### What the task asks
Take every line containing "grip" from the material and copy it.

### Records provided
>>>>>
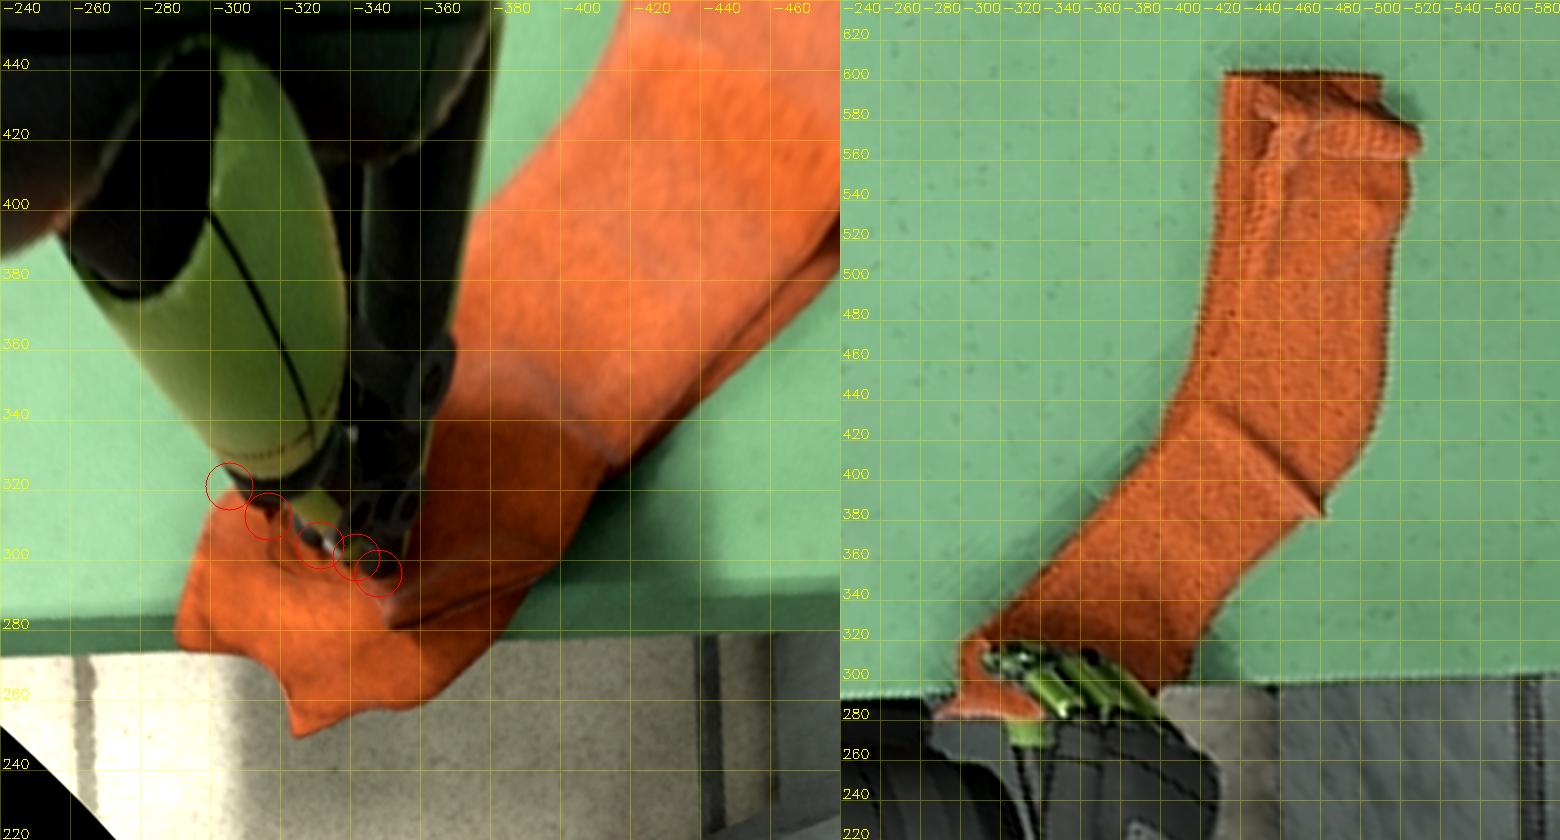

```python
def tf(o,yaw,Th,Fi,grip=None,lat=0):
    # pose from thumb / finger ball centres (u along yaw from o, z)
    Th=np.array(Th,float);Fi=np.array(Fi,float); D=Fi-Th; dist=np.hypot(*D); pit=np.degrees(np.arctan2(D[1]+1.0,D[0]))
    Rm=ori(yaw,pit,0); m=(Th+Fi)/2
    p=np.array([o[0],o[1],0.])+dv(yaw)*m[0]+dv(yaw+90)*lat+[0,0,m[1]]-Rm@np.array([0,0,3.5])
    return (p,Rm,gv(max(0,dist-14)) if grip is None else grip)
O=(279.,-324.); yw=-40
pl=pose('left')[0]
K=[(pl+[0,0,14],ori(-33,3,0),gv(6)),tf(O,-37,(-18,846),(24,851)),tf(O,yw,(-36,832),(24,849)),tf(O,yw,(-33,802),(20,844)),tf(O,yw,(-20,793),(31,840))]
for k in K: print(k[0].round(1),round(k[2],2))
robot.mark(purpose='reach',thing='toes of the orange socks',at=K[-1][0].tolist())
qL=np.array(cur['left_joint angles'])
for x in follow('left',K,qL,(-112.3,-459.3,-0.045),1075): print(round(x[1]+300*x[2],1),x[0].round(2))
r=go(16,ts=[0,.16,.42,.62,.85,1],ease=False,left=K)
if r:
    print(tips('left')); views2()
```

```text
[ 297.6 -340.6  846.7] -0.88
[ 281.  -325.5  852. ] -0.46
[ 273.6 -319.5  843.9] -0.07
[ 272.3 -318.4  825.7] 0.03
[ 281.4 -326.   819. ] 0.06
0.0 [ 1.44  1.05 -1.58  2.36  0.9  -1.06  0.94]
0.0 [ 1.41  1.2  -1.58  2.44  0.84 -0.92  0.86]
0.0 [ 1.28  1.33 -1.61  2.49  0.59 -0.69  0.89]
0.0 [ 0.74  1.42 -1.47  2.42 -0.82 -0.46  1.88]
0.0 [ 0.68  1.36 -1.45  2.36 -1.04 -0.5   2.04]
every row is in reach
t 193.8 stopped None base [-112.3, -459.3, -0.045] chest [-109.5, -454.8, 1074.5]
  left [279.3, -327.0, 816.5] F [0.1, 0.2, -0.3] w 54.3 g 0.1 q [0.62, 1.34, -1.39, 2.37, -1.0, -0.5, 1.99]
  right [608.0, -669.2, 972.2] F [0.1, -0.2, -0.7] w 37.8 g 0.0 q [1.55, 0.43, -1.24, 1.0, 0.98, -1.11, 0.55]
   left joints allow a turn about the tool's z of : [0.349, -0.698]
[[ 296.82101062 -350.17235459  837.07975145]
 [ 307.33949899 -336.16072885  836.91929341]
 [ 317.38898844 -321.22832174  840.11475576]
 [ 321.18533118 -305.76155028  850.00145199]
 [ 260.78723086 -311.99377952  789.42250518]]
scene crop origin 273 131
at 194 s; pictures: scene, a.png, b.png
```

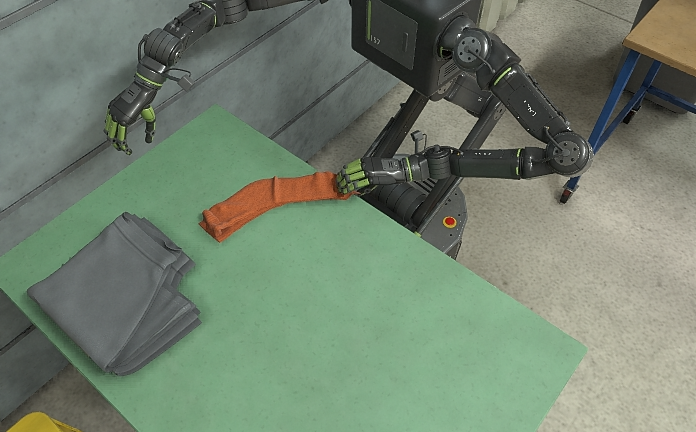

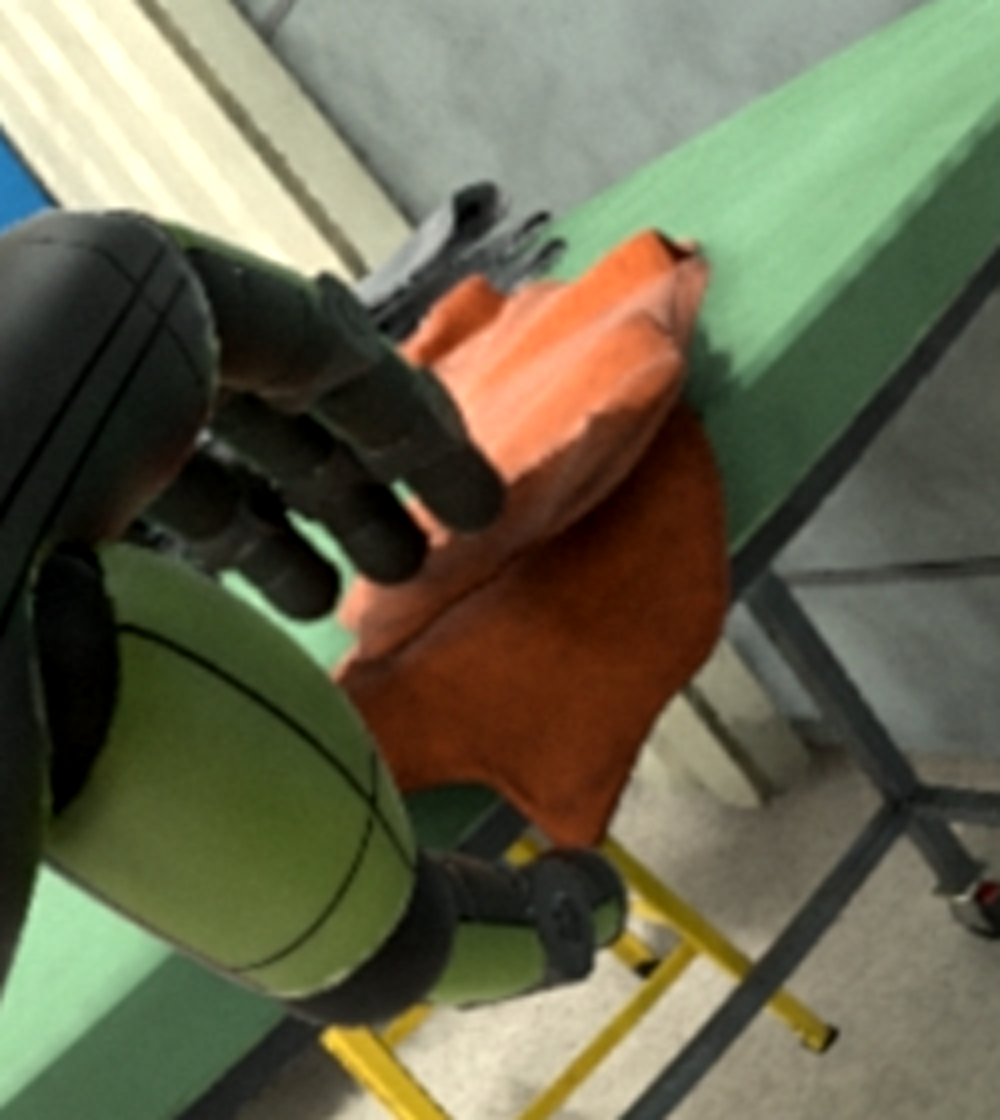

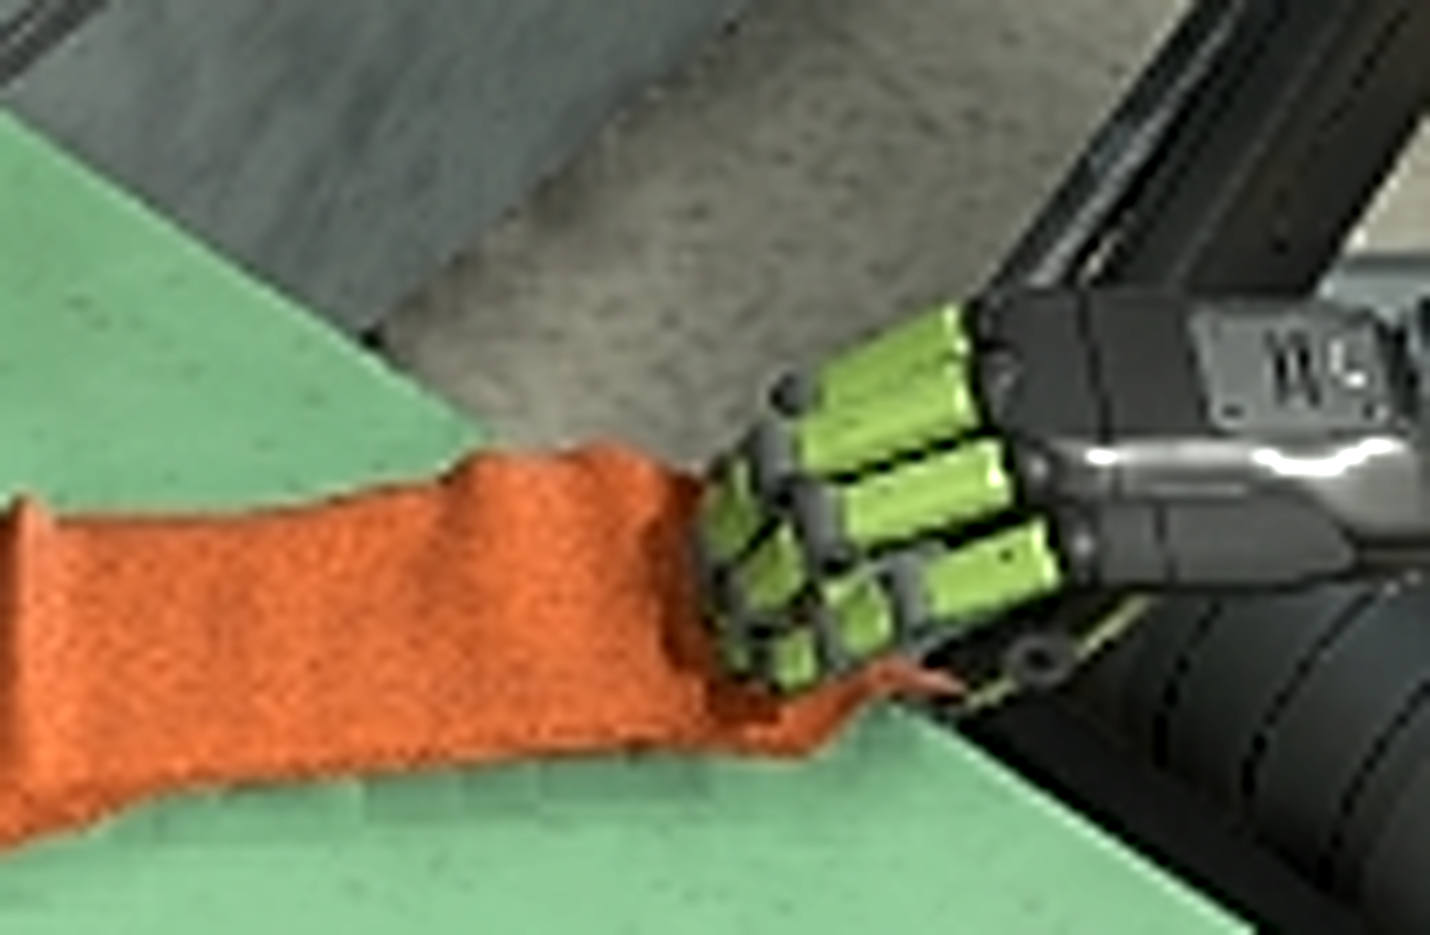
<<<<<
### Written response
def tf(o,yaw,Th,Fi,grip=None,lat=0):
    return (p,Rm,gv(max(0,dist-14)) if grip is None else grip)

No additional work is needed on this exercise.